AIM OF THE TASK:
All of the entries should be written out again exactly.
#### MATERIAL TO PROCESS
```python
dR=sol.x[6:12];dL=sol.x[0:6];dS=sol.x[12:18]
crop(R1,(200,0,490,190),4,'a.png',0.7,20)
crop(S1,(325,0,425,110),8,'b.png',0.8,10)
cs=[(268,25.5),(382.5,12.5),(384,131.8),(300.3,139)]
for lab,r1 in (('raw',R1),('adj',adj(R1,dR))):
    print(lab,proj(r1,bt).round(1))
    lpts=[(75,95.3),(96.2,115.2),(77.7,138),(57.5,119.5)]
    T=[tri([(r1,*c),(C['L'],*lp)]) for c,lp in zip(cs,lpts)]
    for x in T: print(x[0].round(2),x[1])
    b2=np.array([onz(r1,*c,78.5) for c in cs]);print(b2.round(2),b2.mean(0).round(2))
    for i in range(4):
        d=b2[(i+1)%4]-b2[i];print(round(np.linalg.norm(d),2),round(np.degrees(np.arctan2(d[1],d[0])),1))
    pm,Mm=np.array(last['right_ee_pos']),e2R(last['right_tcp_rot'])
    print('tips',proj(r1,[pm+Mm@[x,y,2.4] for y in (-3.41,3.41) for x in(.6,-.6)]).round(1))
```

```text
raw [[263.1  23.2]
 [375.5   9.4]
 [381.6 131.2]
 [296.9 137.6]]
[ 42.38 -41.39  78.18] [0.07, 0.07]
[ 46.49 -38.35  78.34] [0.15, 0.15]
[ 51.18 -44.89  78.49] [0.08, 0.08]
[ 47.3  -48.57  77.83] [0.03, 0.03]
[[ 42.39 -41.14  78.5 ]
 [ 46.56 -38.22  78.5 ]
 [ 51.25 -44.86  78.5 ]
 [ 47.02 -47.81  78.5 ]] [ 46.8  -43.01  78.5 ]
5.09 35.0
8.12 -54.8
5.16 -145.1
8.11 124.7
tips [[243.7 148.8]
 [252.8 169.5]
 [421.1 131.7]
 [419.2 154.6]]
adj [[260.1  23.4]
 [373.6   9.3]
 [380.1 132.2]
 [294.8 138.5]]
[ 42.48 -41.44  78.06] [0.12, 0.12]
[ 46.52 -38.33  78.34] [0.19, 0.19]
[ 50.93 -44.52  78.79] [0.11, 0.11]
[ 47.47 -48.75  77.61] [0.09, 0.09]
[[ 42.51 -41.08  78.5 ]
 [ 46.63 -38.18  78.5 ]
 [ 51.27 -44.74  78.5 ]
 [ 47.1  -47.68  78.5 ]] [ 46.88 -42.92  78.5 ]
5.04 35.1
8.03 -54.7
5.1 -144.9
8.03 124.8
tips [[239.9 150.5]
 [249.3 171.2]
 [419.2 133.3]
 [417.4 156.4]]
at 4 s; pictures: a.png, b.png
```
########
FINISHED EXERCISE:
```python
dR=sol.x[6:12];dL=sol.x[0:6];dS=sol.x[12:18]
crop(R1,(200,0,490,190),4,'a.png',0.7,20)
crop(S1,(325,0,425,110),8,'b.png',0.8,10)
cs=[(268,25.5),(382.5,12.5),(384,131.8),(300.3,139)]
for lab,r1 in (('raw',R1),('adj',adj(R1,dR))):
    print(lab,proj(r1,bt).round(1))
    lpts=[(75,95.3),(96.2,115.2),(77.7,138),(57.5,119.5)]
    T=[tri([(r1,*c),(C['L'],*lp)]) for c,lp in zip(cs,lpts)]
    for x in T: print(x[0].round(2),x[1])
    b2=np.array([onz(r1,*c,78.5) for c in cs]);print(b2.round(2),b2.mean(0).round(2))
    for i in range(4):
        d=b2[(i+1)%4]-b2[i];print(round(np.linalg.norm(d),2),round(np.degrees(np.arctan2(d[1],d[0])),1))
    pm,Mm=np.array(last['right_ee_pos']),e2R(last['right_tcp_rot'])
    print('tips',proj(r1,[pm+Mm@[x,y,2.4] for y in (-3.41,3.41) for x in(.6,-.6)]).round(1))
```

```text
raw [[263.1  23.2]
 [375.5   9.4]
 [381.6 131.2]
 [296.9 137.6]]
[ 42.38 -41.39  78.18] [0.07, 0.07]
[ 46.49 -38.35  78.34] [0.15, 0.15]
[ 51.18 -44.89  78.49] [0.08, 0.08]
[ 47.3  -48.57  77.83] [0.03, 0.03]
[[ 42.39 -41.14  78.5 ]
 [ 46.56 -38.22  78.5 ]
 [ 51.25 -44.86  78.5 ]
 [ 47.02 -47.81  78.5 ]] [ 46.8  -43.01  78.5 ]
5.09 35.0
8.12 -54.8
5.16 -145.1
8.11 124.7
tips [[243.7 148.8]
 [252.8 169.5]
 [421.1 131.7]
 [419.2 154.6]]
adj [[260.1  23.4]
 [373.6   9.3]
 [380.1 132.2]
 [294.8 138.5]]
[ 42.48 -41.44  78.06] [0.12, 0.12]
[ 46.52 -38.33  78.34] [0.19, 0.19]
[ 50.93 -44.52  78.79] [0.11, 0.11]
[ 47.47 -48.75  77.61] [0.09, 0.09]
[[ 42.51 -41.08  78.5 ]
 [ 46.63 -38.18  78.5 ]
 [ 51.27 -44.74  78.5 ]
 [ 47.1  -47.68  78.5 ]] [ 46.88 -42.92  78.5 ]
5.04 35.1
8.03 -54.7
5.1 -144.9
8.03 124.8
tips [[239.9 150.5]
 [249.3 171.2]
 [419.2 133.3]
 [417.4 156.4]]
at 4 s; pictures: a.png, b.png
```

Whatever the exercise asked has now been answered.